Operation of a Grid-Forming Converter Controlled by the Flux Vector

The electric power system is undergoing a significant transition. Renewable energy generation capacity has increased, leading to the displacement of synchronous generators (SG) and a growing concern about grid stability due to the decrease of rotating inertial energy. Grid-forming (GFM) converters have become a technological solution to this challenge, as they are capable of operating in low strength system conditions and helping to stabilize the voltage and frequency of the grid. In this paper, a novel control scheme for GFM converters is validated in a commercial converter according to the National Grid ESO, called National Energy System Operator (NESO) since October 2024. The control scheme uses the flux vector as a simple and effective method for limiting the active and reactive currents without internal current loops.
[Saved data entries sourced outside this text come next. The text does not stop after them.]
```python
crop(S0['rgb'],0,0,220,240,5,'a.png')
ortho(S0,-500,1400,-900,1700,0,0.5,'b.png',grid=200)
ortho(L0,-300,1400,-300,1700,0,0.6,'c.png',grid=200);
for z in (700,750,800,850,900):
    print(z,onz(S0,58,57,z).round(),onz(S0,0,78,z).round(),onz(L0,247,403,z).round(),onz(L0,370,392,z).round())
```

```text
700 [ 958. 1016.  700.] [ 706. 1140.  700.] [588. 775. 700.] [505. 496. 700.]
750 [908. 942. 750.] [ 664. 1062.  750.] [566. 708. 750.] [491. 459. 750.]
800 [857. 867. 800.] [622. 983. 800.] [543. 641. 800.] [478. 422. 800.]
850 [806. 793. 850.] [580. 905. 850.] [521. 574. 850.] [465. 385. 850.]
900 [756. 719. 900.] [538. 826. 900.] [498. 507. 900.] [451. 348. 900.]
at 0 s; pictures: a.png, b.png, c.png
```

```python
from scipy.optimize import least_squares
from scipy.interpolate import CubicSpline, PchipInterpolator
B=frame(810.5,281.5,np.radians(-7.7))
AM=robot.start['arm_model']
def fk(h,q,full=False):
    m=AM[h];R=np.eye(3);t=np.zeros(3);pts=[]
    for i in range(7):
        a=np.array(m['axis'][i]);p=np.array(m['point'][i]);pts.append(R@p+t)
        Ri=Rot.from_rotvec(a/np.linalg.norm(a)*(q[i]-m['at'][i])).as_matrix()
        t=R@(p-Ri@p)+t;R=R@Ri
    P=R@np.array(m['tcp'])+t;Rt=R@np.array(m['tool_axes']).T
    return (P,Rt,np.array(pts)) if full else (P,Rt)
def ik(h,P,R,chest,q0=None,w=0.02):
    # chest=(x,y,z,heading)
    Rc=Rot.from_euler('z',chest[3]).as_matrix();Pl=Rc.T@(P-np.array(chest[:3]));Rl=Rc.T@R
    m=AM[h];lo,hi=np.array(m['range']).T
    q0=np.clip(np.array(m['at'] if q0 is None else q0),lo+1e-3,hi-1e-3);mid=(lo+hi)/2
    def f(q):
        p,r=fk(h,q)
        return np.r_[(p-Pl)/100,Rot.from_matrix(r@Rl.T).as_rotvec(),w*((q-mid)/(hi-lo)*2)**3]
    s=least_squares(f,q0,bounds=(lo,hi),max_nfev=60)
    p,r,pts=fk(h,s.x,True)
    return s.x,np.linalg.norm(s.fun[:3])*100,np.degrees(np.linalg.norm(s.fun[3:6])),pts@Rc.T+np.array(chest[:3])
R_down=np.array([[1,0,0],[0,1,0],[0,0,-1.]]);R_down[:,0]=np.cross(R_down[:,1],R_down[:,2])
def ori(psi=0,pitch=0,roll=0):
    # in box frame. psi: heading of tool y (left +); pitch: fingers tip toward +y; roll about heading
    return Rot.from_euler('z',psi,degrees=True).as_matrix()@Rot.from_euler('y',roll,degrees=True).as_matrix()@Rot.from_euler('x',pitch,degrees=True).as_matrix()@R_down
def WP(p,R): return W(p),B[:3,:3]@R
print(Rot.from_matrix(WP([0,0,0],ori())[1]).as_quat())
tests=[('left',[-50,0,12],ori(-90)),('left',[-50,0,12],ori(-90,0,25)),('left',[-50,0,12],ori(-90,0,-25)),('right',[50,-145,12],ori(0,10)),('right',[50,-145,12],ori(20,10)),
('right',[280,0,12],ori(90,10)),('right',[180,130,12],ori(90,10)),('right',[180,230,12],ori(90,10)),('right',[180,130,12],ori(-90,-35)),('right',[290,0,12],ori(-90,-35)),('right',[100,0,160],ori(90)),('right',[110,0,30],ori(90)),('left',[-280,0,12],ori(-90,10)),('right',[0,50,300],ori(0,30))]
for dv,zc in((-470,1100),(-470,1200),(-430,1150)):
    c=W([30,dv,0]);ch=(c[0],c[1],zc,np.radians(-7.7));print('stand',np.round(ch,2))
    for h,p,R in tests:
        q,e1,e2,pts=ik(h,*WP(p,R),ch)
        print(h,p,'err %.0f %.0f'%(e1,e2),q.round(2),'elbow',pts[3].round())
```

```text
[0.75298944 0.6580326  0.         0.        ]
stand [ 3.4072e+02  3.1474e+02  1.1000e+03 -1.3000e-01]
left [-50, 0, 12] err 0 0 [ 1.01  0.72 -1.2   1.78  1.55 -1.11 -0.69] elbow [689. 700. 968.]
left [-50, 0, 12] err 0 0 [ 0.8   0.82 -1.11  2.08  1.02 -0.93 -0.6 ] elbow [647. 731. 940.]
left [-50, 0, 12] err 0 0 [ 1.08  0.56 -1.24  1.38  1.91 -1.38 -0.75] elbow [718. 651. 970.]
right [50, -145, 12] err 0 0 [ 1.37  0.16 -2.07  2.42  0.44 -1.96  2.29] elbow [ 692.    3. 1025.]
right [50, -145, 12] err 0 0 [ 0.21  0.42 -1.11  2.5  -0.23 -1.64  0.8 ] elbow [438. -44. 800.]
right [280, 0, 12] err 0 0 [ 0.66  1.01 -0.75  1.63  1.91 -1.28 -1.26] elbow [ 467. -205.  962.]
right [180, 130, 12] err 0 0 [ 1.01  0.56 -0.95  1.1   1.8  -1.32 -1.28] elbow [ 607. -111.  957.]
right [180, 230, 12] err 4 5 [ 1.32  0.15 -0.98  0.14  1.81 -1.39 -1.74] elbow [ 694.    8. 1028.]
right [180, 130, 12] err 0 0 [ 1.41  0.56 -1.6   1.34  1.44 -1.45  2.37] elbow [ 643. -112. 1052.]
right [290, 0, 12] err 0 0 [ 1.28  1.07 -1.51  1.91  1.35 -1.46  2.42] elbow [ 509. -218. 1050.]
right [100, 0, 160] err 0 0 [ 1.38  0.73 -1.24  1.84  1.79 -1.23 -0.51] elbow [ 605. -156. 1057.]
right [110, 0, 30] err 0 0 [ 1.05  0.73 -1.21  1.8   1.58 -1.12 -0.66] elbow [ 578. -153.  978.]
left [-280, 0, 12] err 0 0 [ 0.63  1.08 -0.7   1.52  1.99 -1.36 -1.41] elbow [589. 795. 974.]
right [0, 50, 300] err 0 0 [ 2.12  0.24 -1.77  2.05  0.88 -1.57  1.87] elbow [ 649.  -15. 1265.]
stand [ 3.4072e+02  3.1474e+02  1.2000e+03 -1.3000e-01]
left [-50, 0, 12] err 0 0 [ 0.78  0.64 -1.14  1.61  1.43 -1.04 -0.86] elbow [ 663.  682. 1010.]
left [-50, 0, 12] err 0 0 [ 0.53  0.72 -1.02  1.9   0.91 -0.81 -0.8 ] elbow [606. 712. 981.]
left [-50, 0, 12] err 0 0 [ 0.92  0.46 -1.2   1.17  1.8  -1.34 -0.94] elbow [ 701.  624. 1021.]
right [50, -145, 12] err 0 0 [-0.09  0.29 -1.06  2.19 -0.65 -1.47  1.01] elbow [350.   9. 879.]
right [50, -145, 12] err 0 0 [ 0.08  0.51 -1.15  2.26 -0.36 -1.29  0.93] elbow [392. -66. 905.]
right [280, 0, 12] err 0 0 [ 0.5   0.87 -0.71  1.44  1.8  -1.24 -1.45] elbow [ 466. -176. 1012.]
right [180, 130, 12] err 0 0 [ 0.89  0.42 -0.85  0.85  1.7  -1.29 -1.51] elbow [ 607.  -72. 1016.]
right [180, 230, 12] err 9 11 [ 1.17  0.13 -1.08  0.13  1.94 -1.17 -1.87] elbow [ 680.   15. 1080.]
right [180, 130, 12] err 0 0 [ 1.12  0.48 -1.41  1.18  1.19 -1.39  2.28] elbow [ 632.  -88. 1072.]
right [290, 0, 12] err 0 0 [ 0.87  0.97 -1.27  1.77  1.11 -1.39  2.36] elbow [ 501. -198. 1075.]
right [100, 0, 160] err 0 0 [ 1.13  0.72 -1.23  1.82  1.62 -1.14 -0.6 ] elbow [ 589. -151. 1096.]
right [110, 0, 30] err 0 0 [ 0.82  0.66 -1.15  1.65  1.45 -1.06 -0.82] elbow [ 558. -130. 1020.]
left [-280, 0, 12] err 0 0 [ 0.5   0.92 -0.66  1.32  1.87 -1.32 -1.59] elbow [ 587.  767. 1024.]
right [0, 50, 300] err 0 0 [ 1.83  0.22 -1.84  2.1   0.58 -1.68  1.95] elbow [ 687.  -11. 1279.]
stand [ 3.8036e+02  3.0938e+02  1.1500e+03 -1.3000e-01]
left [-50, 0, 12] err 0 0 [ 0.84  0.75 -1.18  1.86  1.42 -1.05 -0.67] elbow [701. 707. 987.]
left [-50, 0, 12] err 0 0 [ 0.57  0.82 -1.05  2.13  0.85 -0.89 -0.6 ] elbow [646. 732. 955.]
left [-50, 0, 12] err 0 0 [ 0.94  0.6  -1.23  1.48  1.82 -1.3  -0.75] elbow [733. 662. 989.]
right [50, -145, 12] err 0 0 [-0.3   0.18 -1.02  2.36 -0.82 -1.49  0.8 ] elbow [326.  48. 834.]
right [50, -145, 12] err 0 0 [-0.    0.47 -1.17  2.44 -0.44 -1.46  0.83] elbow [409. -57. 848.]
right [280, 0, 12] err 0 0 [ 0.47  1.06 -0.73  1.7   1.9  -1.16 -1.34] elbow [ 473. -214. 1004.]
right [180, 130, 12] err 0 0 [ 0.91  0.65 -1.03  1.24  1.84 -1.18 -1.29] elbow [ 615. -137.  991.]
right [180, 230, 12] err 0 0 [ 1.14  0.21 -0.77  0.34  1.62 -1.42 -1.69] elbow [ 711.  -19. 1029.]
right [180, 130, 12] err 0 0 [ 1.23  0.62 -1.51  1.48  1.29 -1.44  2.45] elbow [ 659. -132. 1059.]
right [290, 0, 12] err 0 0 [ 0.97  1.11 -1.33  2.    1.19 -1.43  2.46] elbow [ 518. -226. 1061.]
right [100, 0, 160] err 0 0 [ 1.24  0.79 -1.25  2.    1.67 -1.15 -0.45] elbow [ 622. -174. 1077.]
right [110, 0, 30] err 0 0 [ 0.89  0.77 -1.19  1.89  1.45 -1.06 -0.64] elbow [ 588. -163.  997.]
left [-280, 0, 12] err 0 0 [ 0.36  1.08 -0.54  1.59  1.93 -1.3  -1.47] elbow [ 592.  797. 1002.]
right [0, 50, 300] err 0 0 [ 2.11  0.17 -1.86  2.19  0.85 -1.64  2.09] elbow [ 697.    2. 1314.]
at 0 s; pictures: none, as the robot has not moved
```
For this purpose, a hardware test bed has been implemented consisting of two DC sources emulating a photovoltaic (PV) plant which feed the DC bus a voltage source converter (VSC), a grid emulator which allows to generate the desired disturbances in the grid to evaluate the converter's response and a three-phase load. The results obtained have validated that these GFM converters based on the flux vector are capable of synchronizing with the grid, responding against frequency disturbances like phase jumps or faults in the grid and operating in islanded mode. In addition, the innovative method used to limit the active and reactive current has also been tested, comparing its performance with that of a conventional GFM scheme, showing an improvement in the response stability.